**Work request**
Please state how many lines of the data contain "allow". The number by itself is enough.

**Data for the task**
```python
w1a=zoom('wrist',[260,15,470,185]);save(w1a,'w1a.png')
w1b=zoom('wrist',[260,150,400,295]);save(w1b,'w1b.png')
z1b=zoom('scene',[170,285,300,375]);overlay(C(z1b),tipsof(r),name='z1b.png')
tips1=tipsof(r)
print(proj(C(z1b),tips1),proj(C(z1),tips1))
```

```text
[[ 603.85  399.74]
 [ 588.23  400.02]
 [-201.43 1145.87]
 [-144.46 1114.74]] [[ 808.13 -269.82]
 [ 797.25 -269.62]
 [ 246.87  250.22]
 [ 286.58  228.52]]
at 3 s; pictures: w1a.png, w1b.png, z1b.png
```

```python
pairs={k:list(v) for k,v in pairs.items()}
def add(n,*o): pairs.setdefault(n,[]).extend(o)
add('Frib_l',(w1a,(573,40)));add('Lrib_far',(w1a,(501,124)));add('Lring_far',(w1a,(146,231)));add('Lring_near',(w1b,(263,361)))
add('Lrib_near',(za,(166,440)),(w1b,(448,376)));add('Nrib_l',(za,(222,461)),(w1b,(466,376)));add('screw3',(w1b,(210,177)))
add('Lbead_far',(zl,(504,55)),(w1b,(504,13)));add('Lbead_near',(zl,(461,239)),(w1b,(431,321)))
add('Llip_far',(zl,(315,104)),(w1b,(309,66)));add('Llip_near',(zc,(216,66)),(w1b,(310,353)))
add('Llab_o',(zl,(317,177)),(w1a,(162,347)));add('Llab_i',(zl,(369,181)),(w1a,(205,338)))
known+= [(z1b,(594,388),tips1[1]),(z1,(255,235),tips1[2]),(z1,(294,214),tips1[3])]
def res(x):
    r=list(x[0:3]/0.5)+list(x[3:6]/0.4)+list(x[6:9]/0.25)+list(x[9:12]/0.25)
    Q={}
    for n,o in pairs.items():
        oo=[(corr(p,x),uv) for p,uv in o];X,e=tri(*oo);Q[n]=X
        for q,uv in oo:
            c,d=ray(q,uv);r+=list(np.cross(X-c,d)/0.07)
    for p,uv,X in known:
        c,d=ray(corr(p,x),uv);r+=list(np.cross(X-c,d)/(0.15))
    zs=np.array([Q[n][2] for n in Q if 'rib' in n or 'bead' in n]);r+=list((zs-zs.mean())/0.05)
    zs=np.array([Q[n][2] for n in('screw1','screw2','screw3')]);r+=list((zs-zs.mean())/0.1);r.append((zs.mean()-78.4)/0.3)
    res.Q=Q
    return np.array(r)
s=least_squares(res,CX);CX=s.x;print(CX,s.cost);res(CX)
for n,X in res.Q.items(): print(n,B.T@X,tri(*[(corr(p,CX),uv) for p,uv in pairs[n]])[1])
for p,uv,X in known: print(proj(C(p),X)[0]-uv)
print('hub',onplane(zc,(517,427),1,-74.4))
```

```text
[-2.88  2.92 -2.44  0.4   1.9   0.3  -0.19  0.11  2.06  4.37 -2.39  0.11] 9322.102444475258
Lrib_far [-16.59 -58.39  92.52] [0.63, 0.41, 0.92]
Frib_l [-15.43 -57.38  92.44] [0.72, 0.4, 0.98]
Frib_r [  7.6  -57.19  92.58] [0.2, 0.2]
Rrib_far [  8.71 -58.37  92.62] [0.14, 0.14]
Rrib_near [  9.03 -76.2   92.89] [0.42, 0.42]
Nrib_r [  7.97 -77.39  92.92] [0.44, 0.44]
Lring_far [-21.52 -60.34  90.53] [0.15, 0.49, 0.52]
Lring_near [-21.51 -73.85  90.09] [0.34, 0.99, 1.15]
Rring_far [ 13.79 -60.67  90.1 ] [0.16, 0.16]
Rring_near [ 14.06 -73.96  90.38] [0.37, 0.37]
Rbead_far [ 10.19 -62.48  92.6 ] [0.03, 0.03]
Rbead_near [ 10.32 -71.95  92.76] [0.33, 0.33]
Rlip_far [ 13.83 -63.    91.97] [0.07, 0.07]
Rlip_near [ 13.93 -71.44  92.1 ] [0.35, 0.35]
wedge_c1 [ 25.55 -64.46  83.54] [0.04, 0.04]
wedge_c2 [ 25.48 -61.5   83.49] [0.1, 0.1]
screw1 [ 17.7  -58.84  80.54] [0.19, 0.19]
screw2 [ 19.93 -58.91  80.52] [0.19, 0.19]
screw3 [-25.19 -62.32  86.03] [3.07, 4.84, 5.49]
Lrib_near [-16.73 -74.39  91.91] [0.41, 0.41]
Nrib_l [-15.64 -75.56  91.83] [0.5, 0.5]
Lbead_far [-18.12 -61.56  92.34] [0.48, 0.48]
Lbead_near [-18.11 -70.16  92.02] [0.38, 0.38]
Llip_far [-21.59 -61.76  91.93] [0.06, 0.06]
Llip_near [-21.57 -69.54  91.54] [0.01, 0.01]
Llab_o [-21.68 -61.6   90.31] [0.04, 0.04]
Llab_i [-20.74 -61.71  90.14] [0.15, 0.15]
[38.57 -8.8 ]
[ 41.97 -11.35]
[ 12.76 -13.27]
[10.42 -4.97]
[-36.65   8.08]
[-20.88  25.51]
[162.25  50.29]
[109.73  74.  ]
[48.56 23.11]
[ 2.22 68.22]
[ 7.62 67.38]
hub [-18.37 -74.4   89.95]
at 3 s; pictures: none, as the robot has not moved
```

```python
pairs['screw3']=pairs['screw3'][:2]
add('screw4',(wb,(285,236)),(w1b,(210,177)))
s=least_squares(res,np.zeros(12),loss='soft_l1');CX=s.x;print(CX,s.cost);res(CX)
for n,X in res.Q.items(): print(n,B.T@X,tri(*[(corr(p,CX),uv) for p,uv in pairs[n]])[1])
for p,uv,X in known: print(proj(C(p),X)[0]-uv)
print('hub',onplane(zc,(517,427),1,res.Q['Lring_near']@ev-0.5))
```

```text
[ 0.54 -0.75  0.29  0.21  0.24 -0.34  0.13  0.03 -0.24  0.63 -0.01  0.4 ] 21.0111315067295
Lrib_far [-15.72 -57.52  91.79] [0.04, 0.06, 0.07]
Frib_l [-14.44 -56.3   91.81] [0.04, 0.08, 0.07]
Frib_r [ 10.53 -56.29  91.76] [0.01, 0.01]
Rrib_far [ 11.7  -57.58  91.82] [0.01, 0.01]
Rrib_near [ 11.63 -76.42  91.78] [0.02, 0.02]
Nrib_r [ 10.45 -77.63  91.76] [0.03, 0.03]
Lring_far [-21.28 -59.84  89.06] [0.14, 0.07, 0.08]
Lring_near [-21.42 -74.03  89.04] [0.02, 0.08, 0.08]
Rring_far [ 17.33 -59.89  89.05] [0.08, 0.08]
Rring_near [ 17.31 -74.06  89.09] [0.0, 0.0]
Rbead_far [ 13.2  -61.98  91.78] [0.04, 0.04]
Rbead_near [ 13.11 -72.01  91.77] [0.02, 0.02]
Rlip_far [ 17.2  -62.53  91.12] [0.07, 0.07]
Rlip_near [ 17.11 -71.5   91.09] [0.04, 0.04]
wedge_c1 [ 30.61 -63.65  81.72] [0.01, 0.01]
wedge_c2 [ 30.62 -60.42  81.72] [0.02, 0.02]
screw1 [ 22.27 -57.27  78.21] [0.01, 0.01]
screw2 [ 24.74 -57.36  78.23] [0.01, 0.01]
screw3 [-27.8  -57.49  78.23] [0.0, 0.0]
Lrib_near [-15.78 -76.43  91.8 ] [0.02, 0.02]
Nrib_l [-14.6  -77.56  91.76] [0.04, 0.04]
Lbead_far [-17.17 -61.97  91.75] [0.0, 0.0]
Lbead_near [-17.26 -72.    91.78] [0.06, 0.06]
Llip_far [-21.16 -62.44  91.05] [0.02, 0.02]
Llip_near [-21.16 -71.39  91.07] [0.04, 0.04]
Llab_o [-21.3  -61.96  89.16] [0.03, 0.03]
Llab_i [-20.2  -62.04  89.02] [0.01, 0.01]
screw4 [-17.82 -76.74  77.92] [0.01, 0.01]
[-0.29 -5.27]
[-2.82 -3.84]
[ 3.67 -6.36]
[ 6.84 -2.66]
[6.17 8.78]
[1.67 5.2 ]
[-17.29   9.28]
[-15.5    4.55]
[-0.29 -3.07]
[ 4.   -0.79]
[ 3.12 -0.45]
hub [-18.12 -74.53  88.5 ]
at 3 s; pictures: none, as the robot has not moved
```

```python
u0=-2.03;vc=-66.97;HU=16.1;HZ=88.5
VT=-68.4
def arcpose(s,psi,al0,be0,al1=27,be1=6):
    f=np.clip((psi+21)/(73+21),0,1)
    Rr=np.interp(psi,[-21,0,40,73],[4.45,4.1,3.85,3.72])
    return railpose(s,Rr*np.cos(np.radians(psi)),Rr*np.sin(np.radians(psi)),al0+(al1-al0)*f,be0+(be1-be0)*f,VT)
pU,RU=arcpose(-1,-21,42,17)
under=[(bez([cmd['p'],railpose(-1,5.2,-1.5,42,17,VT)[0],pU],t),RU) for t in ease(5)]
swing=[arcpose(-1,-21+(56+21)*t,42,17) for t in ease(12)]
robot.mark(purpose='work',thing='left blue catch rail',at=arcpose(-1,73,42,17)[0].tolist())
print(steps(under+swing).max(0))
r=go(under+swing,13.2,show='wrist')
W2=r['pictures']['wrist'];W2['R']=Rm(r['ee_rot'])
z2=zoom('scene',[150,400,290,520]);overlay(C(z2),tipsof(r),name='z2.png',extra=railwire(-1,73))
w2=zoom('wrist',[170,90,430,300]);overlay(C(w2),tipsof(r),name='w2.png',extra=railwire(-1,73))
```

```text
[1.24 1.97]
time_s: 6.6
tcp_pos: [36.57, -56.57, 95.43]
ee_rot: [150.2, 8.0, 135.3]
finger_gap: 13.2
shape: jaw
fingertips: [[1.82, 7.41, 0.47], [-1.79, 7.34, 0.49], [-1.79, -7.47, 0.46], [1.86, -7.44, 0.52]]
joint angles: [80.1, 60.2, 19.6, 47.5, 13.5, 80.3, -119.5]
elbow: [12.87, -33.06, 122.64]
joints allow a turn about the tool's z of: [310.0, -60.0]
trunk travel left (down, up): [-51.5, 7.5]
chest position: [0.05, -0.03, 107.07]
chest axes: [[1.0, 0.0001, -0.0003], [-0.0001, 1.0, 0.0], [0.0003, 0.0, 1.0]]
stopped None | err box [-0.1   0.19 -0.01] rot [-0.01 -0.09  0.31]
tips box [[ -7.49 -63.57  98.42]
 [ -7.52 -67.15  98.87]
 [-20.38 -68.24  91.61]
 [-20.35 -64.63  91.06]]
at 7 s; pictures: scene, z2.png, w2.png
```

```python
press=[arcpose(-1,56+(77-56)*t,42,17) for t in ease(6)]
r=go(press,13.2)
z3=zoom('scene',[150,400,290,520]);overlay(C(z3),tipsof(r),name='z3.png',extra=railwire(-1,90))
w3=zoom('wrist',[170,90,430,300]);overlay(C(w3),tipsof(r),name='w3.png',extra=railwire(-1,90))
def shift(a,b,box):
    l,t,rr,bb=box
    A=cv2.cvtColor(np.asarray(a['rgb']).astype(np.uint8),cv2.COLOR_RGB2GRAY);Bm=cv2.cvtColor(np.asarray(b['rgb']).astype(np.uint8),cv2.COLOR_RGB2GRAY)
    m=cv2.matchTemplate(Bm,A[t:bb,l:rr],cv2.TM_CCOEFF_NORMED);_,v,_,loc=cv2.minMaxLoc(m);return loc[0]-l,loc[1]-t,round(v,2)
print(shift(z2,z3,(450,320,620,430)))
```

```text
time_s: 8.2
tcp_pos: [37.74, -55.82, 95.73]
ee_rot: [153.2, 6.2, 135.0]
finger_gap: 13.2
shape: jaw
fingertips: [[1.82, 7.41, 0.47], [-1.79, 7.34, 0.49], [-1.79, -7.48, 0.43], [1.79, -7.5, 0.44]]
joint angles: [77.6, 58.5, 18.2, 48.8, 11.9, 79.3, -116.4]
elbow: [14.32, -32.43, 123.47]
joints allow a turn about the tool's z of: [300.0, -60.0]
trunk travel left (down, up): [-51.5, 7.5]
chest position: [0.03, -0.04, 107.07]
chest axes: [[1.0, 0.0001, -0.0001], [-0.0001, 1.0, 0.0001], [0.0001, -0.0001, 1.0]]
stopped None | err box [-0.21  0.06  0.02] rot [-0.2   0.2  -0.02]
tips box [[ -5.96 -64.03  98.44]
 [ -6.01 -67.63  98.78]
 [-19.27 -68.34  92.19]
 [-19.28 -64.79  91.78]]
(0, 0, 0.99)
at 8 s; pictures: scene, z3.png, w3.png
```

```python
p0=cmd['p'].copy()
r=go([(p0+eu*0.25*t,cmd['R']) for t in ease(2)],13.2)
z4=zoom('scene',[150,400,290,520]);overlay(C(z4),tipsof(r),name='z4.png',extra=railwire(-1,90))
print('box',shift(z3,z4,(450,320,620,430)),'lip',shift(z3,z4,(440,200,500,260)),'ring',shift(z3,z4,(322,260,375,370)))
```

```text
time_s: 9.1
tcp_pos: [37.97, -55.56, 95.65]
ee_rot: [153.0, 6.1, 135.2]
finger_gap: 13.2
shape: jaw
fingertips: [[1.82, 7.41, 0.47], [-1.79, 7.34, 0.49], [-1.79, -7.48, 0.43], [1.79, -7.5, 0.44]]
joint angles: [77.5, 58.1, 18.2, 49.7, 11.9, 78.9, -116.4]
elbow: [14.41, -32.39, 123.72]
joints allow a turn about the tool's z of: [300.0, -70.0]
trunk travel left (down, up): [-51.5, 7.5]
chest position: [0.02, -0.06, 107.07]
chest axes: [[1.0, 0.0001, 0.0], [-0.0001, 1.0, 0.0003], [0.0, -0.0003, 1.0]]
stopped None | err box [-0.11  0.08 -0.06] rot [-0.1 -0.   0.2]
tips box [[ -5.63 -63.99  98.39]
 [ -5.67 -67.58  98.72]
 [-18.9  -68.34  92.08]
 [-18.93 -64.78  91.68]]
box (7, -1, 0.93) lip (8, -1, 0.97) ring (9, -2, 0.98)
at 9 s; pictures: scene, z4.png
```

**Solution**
3